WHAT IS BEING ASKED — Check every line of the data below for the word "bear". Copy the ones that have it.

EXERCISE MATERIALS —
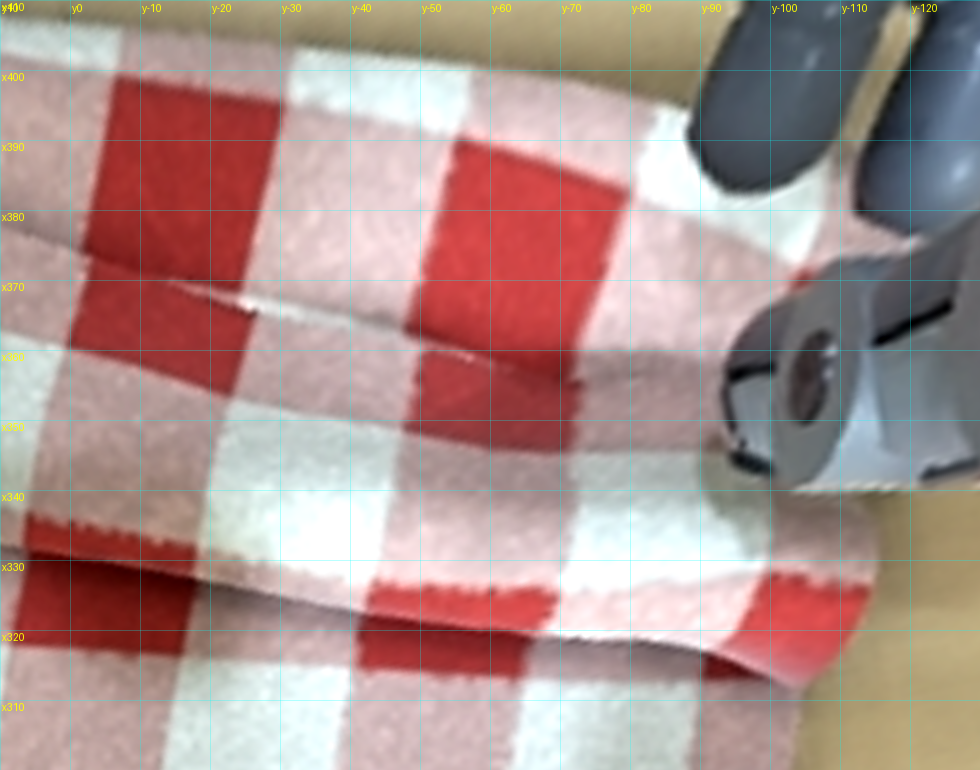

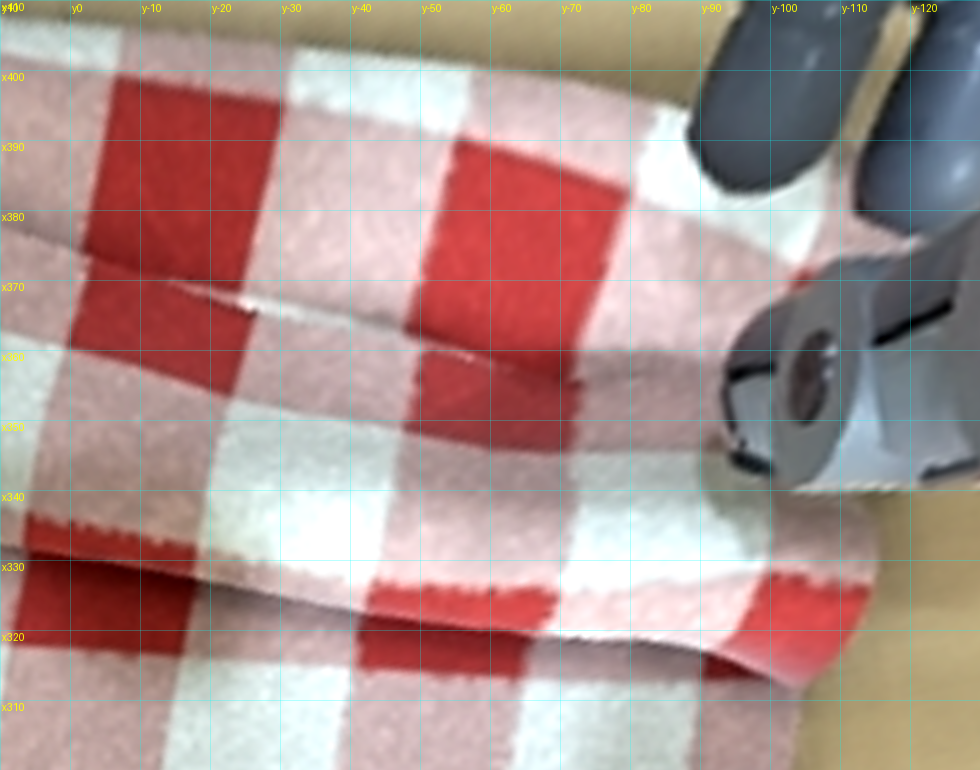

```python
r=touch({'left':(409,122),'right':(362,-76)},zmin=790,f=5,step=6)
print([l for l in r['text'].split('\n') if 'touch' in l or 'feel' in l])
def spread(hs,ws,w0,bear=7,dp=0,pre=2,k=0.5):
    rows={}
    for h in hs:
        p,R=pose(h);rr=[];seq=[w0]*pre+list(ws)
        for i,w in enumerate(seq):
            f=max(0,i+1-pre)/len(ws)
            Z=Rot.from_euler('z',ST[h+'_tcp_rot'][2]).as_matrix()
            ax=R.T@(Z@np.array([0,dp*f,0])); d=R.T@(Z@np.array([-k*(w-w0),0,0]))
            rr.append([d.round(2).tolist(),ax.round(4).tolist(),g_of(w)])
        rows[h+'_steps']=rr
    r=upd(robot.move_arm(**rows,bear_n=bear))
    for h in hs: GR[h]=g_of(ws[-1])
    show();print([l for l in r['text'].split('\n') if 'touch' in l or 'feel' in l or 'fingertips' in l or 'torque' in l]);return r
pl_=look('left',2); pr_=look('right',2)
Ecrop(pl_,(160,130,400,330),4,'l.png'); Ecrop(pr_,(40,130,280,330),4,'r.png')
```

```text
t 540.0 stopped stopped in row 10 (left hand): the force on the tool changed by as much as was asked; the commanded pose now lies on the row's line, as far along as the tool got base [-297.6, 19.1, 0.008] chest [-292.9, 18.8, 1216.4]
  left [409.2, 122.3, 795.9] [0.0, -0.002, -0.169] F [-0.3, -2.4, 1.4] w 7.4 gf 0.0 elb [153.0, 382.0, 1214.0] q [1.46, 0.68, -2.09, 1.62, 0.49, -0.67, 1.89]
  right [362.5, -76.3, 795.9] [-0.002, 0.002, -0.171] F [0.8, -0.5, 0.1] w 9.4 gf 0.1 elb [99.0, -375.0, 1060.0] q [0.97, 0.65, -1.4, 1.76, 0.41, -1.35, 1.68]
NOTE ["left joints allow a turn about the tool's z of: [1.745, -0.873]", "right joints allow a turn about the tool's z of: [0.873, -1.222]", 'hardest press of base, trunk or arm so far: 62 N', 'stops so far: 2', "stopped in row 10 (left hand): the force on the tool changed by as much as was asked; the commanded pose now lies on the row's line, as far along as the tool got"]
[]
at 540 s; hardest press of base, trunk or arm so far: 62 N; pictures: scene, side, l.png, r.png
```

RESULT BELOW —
def spread(hs,ws,w0,bear=7,dp=0,pre=2,k=0.5):
    r=upd(robot.move_arm(**rows,bear_n=bear))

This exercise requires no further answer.